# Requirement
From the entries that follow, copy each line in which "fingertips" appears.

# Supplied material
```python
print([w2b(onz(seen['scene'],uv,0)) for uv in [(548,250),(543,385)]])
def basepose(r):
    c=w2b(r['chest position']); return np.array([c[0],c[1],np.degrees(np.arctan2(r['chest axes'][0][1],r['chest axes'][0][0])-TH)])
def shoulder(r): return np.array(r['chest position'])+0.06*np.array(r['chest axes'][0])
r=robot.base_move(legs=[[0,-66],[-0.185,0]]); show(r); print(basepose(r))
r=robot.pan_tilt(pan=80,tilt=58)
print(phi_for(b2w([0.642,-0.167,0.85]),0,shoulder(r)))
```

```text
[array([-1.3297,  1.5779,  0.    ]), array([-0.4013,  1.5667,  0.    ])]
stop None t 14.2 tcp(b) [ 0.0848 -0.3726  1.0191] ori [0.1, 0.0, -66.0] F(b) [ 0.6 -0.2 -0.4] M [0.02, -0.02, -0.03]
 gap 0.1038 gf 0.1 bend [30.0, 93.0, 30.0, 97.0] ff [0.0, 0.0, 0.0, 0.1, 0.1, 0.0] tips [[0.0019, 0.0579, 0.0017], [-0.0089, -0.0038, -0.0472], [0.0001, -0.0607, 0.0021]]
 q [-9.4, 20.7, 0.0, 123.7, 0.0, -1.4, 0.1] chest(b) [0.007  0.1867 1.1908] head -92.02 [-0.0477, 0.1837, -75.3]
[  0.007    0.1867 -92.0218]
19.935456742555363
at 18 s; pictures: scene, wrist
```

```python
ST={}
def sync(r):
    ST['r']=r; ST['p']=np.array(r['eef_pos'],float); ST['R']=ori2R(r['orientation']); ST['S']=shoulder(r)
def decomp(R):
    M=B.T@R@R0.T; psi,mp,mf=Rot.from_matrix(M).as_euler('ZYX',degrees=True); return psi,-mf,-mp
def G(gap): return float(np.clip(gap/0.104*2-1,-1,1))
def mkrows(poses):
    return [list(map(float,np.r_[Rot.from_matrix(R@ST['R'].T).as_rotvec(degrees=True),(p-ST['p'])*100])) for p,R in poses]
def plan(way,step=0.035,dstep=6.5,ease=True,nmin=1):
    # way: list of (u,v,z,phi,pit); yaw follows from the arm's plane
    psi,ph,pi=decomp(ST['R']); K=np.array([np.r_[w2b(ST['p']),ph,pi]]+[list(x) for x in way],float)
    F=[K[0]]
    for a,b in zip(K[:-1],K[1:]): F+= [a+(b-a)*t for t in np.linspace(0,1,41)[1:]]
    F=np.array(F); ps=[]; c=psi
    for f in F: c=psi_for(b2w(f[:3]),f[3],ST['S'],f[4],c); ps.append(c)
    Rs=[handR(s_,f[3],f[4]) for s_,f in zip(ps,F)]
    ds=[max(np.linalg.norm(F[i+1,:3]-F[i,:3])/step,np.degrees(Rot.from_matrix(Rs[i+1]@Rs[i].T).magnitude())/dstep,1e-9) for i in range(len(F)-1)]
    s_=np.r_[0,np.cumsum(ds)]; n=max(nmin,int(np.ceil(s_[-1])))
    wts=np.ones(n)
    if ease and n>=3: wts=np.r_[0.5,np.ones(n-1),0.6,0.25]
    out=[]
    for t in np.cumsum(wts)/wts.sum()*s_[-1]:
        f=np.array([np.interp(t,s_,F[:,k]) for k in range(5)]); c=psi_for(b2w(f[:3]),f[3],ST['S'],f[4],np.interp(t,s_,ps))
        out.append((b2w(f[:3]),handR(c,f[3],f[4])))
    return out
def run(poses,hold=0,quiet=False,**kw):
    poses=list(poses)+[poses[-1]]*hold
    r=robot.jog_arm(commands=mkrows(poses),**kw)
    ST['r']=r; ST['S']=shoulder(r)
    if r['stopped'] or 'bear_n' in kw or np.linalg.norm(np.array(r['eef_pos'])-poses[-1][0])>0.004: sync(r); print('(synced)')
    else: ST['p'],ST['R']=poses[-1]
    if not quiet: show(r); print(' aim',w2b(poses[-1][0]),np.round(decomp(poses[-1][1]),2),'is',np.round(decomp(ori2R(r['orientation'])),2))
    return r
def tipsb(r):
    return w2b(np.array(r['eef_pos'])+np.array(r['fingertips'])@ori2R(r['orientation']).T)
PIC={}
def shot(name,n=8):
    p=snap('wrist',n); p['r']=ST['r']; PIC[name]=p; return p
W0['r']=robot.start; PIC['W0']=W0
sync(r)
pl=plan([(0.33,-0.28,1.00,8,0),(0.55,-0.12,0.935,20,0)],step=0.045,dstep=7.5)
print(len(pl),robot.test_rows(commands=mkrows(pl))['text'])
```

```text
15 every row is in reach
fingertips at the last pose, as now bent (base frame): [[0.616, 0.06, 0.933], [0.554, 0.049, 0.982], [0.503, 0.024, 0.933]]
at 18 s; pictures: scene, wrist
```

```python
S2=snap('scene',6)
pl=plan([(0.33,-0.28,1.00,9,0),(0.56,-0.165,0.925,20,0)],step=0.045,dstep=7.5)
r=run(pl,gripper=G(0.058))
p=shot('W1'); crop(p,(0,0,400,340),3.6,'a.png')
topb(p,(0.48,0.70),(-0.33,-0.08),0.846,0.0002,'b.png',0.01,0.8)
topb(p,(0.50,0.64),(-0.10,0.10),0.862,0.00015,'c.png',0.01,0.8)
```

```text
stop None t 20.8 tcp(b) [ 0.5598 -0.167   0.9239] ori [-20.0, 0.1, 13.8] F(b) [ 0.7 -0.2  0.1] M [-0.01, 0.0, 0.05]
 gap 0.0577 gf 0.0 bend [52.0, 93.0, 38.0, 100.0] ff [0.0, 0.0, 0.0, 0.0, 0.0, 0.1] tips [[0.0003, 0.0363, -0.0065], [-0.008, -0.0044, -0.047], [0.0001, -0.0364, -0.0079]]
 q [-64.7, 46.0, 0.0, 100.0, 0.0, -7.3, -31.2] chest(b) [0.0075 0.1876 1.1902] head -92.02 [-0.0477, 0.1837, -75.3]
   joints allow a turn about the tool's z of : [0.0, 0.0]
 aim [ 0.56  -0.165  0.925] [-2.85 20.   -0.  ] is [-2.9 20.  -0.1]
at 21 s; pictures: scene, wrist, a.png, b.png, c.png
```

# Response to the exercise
    return w2b(np.array(r['eef_pos'])+np.array(r['fingertips'])@ori2R(r['orientation']).T)
fingertips at the last pose, as now bent (base frame): [[0.616, 0.06, 0.933], [0.554, 0.049, 0.982], [0.503, 0.024, 0.933]]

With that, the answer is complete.